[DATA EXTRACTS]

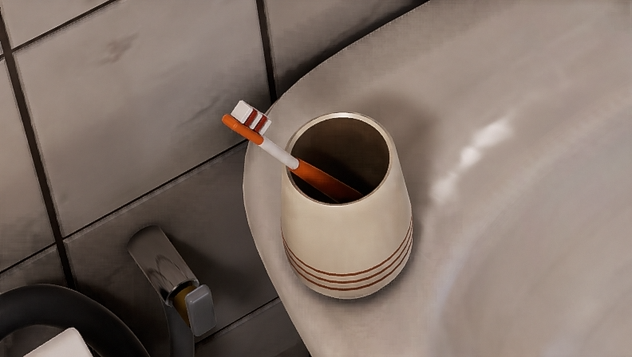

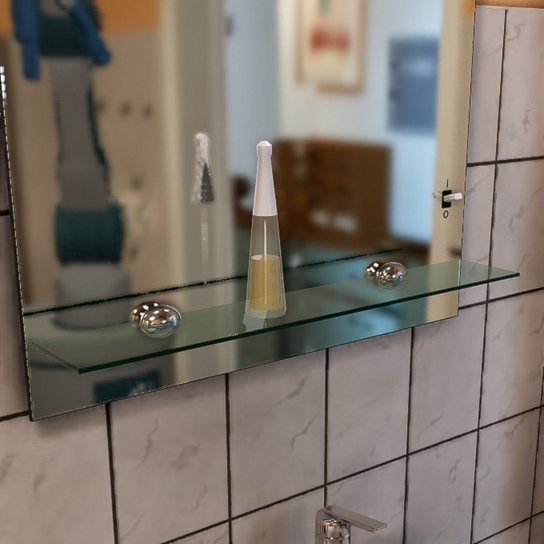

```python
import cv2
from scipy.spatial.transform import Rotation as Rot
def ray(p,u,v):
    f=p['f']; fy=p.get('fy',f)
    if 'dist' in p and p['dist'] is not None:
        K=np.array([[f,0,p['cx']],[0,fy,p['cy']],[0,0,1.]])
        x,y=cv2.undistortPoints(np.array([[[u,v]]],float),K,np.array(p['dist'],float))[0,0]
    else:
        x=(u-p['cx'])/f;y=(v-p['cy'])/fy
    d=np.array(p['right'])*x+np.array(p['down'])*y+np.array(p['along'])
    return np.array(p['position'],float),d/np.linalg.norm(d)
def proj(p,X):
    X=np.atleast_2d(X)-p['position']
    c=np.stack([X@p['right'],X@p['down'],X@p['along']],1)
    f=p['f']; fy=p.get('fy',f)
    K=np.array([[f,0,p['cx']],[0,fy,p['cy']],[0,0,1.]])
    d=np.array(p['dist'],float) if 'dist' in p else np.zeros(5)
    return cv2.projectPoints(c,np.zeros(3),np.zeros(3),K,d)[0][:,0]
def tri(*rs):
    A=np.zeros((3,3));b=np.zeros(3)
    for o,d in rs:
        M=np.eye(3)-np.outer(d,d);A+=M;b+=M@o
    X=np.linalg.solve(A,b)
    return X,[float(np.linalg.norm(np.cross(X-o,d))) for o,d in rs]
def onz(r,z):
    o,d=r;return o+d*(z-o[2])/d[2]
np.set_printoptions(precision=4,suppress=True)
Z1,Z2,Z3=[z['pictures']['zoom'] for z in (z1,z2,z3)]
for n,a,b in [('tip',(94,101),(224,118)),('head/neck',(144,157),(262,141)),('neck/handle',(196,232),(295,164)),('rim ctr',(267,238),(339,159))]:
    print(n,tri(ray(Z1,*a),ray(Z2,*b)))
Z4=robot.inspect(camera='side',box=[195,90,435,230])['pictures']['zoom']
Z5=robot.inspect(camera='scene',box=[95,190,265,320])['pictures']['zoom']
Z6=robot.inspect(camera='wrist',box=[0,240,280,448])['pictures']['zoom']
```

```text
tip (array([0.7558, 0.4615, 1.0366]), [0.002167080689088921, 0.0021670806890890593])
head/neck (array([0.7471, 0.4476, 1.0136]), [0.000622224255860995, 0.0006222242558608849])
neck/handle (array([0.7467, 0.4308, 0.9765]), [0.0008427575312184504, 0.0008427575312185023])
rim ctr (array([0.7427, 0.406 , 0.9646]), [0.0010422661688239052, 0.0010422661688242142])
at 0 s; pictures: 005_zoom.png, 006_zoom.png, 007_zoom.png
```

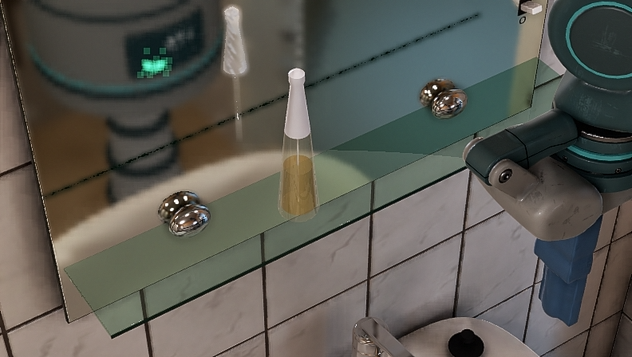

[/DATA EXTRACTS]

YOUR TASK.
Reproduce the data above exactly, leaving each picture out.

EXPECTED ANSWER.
```python
import cv2
from scipy.spatial.transform import Rotation as Rot
def ray(p,u,v):
    f=p['f']; fy=p.get('fy',f)
    if 'dist' in p and p['dist'] is not None:
        K=np.array([[f,0,p['cx']],[0,fy,p['cy']],[0,0,1.]])
        x,y=cv2.undistortPoints(np.array([[[u,v]]],float),K,np.array(p['dist'],float))[0,0]
    else:
        x=(u-p['cx'])/f;y=(v-p['cy'])/fy
    d=np.array(p['right'])*x+np.array(p['down'])*y+np.array(p['along'])
    return np.array(p['position'],float),d/np.linalg.norm(d)
def proj(p,X):
    X=np.atleast_2d(X)-p['position']
    c=np.stack([X@p['right'],X@p['down'],X@p['along']],1)
    f=p['f']; fy=p.get('fy',f)
    K=np.array([[f,0,p['cx']],[0,fy,p['cy']],[0,0,1.]])
    d=np.array(p['dist'],float) if 'dist' in p else np.zeros(5)
    return cv2.projectPoints(c,np.zeros(3),np.zeros(3),K,d)[0][:,0]
def tri(*rs):
    A=np.zeros((3,3));b=np.zeros(3)
    for o,d in rs:
        M=np.eye(3)-np.outer(d,d);A+=M;b+=M@o
    X=np.linalg.solve(A,b)
    return X,[float(np.linalg.norm(np.cross(X-o,d))) for o,d in rs]
def onz(r,z):
    o,d=r;return o+d*(z-o[2])/d[2]
np.set_printoptions(precision=4,suppress=True)
Z1,Z2,Z3=[z['pictures']['zoom'] for z in (z1,z2,z3)]
for n,a,b in [('tip',(94,101),(224,118)),('head/neck',(144,157),(262,141)),('neck/handle',(196,232),(295,164)),('rim ctr',(267,238),(339,159))]:
    print(n,tri(ray(Z1,*a),ray(Z2,*b)))
Z4=robot.inspect(camera='side',box=[195,90,435,230])['pictures']['zoom']
Z5=robot.inspect(camera='scene',box=[95,190,265,320])['pictures']['zoom']
Z6=robot.inspect(camera='wrist',box=[0,240,280,448])['pictures']['zoom']
```

```text
tip (array([0.7558, 0.4615, 1.0366]), [0.002167080689088921, 0.0021670806890890593])
head/neck (array([0.7471, 0.4476, 1.0136]), [0.000622224255860995, 0.0006222242558608849])
neck/handle (array([0.7467, 0.4308, 0.9765]), [0.0008427575312184504, 0.0008427575312185023])
rim ctr (array([0.7427, 0.406 , 0.9646]), [0.0010422661688239052, 0.0010422661688242142])
at 0 s; pictures: 005_zoom.png, 006_zoom.png, 007_zoom.png
```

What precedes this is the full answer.